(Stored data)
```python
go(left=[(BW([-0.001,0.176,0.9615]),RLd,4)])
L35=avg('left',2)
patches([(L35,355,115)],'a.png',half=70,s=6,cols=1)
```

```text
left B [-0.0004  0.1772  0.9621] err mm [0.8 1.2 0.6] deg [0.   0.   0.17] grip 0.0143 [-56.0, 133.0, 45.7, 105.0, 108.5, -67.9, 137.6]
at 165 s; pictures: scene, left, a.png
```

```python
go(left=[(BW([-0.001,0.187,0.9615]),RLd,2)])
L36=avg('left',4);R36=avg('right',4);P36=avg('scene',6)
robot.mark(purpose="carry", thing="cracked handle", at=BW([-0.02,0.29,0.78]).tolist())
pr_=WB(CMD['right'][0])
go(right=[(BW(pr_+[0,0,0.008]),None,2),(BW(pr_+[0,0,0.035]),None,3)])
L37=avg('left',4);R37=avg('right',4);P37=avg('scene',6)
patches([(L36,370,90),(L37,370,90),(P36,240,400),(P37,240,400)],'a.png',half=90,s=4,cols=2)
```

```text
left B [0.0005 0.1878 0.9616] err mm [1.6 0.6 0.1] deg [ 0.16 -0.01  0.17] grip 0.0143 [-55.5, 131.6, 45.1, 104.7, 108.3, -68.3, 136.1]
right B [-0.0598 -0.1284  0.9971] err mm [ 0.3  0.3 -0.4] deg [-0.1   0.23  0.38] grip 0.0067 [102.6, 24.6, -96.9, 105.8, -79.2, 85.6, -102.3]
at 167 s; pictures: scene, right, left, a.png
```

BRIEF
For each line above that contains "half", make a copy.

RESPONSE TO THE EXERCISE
patches([(L35,355,115)],'a.png',half=70,s=6,cols=1)
patches([(L36,370,90),(L37,370,90),(P36,240,400),(P37,240,400)],'a.png',half=90,s=4,cols=2)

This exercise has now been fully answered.